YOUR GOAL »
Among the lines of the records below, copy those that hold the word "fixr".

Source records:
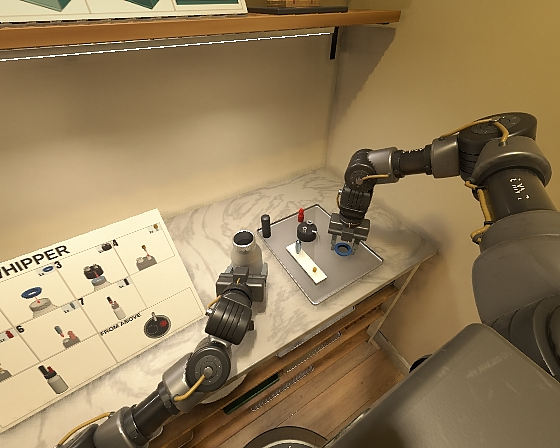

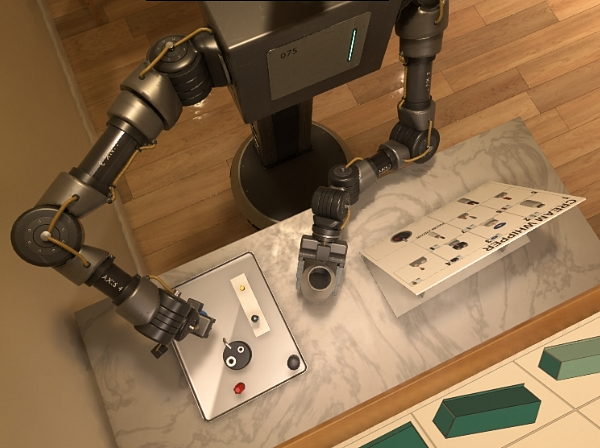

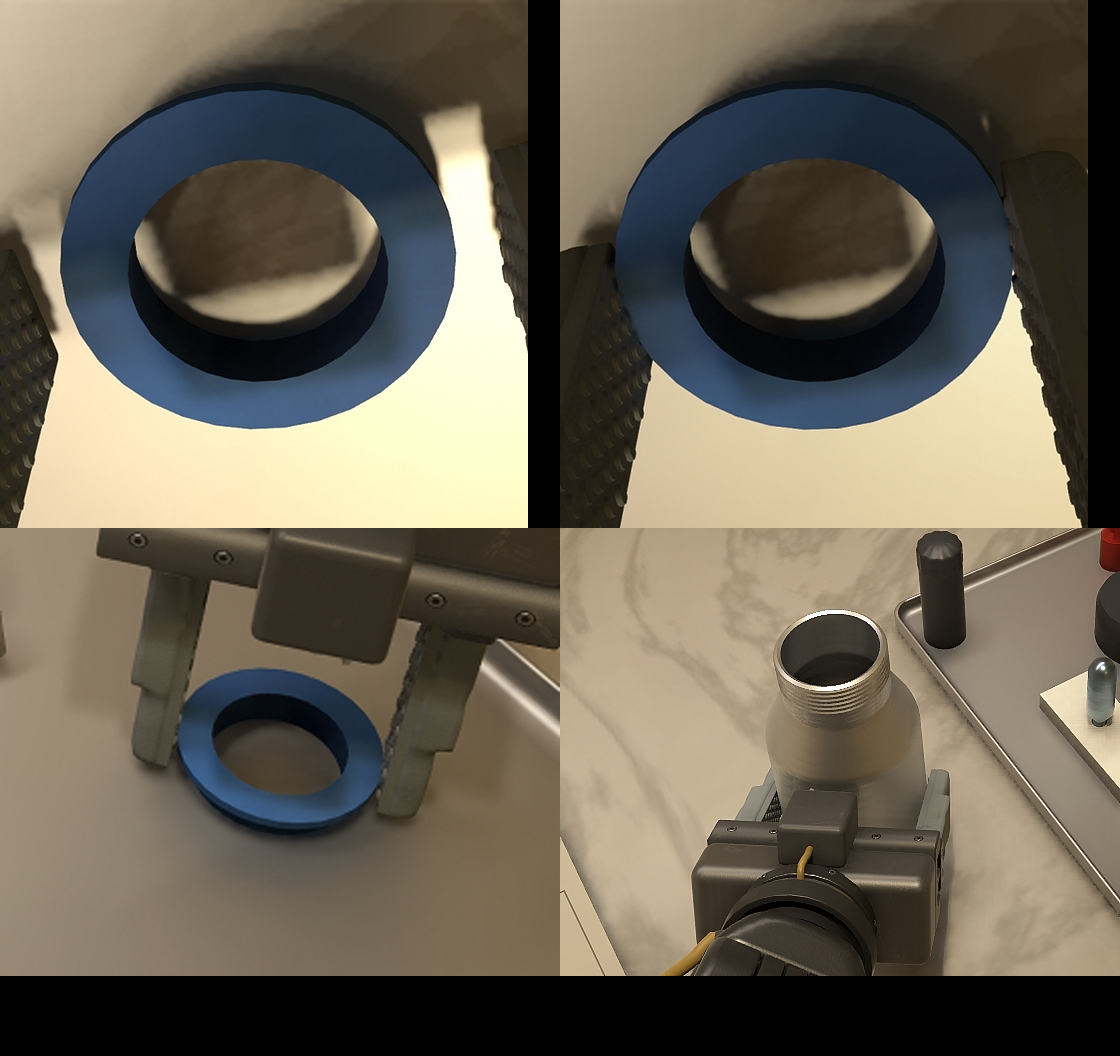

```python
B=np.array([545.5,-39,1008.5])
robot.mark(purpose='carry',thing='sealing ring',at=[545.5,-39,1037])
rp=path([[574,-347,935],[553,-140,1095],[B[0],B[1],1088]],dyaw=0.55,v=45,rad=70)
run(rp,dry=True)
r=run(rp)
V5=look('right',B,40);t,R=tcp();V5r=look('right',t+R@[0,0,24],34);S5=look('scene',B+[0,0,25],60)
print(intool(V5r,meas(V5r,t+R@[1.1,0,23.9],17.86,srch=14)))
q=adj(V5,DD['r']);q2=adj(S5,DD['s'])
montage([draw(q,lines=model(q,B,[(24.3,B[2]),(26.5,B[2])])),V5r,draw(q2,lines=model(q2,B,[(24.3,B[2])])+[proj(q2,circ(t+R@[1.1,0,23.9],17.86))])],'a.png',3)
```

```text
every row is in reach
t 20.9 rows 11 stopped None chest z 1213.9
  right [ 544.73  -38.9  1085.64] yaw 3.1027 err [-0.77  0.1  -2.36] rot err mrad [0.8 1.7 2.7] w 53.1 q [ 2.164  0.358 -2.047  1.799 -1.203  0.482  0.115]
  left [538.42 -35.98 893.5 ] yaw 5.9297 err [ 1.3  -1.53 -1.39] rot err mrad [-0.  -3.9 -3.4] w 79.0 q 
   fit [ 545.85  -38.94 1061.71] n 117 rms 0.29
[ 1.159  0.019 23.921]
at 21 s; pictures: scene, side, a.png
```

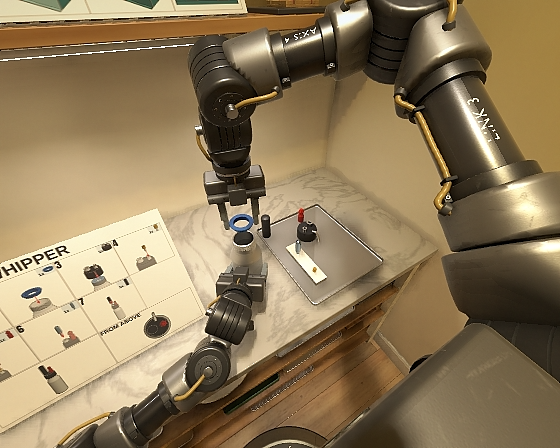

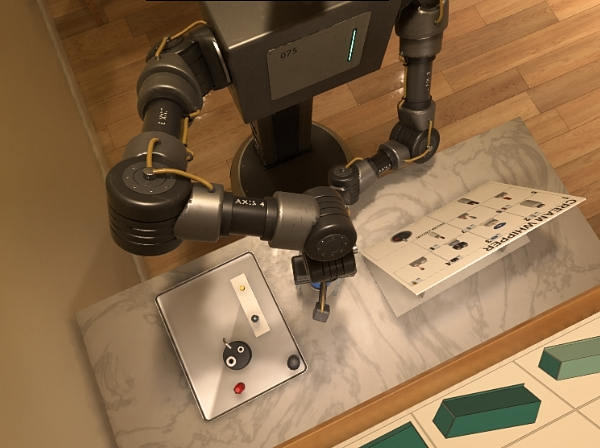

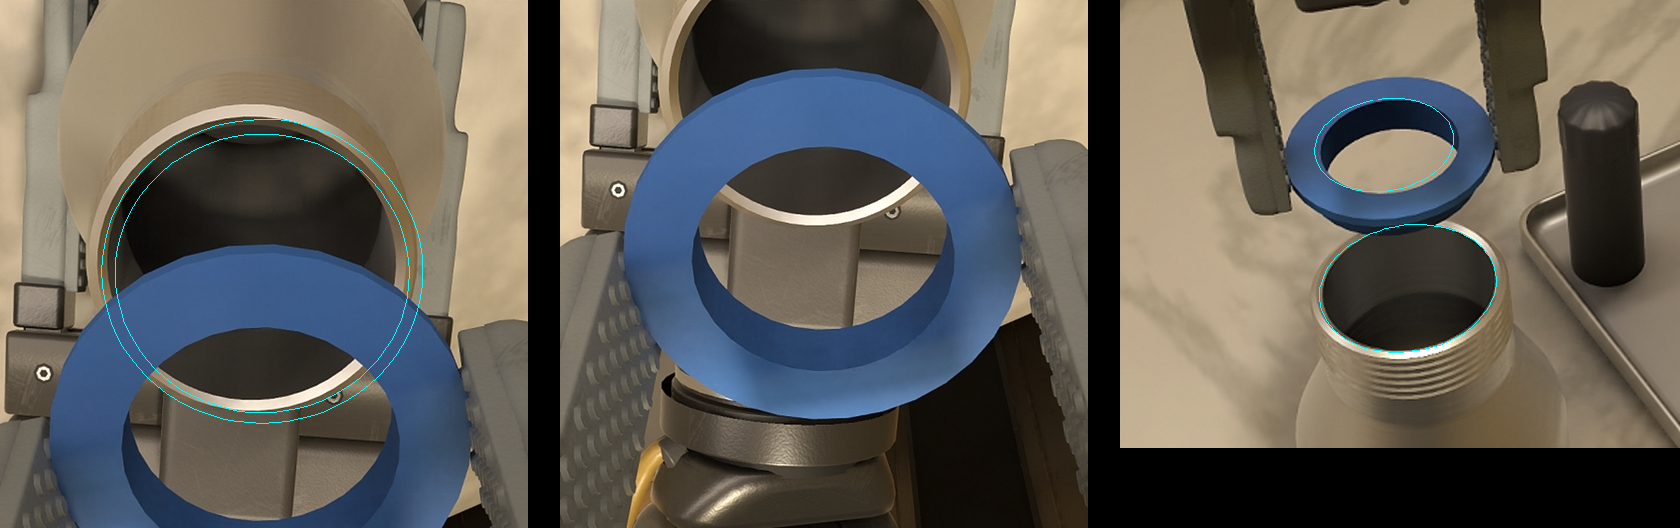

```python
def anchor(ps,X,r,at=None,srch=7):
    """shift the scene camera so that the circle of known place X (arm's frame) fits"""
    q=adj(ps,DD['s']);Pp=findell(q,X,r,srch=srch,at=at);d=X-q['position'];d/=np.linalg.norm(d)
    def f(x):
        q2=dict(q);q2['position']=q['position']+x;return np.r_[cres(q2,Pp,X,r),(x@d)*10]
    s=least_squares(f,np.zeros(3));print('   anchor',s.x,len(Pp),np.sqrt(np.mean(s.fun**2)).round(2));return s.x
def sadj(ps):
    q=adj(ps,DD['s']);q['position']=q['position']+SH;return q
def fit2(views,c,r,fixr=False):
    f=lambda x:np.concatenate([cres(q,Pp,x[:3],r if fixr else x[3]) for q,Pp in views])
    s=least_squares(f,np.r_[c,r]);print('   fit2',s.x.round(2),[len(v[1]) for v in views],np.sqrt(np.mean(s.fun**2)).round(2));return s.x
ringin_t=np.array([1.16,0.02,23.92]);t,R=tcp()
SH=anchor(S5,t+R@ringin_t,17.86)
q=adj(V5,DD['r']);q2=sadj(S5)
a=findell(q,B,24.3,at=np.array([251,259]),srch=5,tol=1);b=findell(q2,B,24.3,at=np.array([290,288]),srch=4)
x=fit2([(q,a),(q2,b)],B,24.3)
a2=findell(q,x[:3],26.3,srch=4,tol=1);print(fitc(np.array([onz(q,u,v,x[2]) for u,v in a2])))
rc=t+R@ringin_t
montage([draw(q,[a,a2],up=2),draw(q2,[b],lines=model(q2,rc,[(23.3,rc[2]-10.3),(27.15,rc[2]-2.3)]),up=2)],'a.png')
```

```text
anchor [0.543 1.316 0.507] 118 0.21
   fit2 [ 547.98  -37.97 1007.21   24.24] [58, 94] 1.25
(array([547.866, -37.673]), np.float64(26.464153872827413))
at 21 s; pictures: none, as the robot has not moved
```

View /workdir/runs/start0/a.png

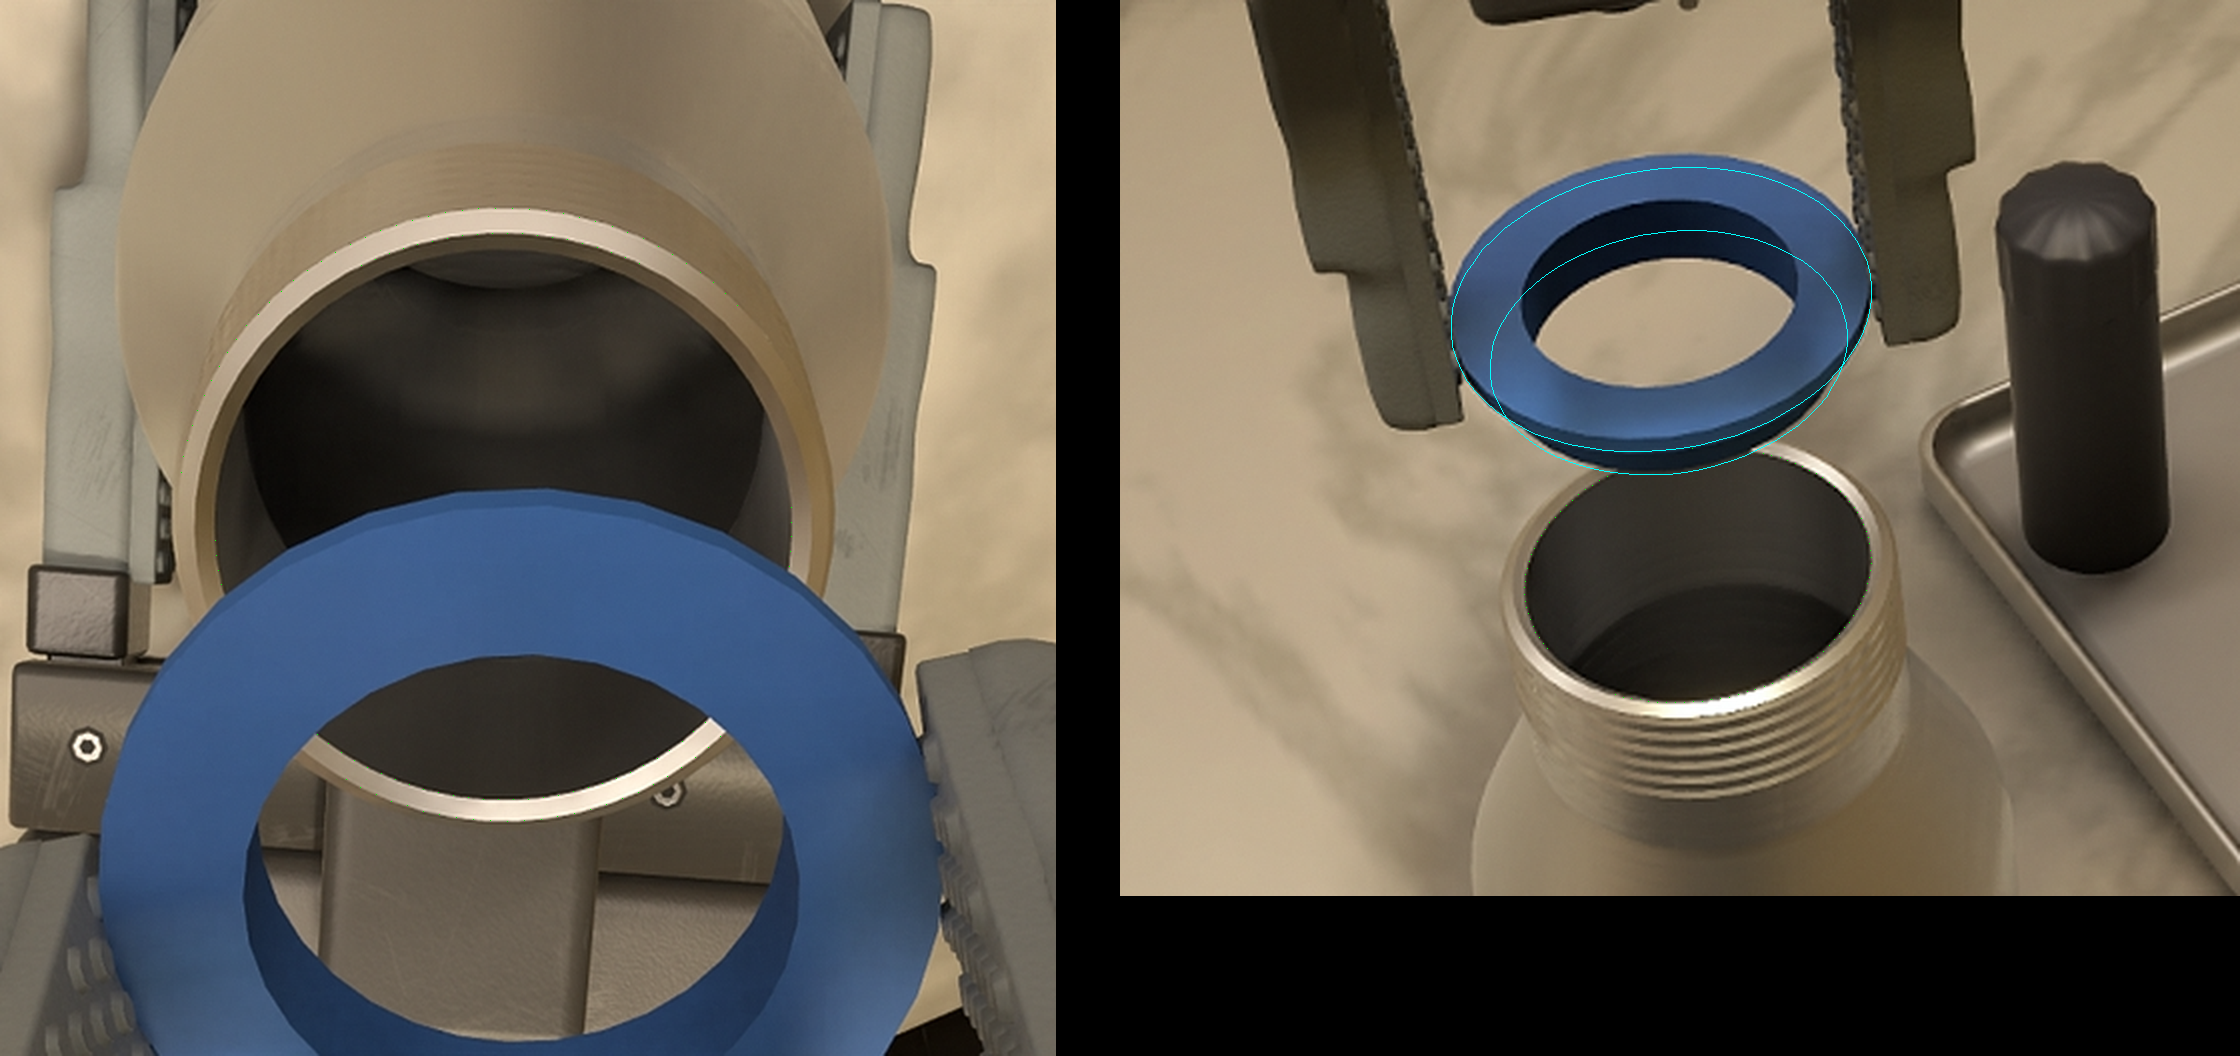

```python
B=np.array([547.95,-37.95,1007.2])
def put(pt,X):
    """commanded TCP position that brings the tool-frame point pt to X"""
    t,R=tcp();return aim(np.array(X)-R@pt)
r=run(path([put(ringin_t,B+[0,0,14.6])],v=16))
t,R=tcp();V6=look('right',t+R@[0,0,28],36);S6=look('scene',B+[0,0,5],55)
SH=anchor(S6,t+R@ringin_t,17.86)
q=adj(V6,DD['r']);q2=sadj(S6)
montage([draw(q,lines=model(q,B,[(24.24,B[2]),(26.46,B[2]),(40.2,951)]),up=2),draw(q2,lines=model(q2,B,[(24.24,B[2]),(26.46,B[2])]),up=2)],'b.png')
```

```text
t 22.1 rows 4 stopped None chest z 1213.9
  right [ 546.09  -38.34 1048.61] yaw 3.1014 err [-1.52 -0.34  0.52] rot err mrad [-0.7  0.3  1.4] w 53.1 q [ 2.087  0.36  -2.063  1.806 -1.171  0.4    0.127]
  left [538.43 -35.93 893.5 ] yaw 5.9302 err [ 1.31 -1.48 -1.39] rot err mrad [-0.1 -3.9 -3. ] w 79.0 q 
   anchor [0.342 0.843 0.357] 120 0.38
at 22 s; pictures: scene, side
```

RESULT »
def fit2(views,c,r,fixr=False):
    f=lambda x:np.concatenate([cres(q,Pp,x[:3],r if fixr else x[3]) for q,Pp in views])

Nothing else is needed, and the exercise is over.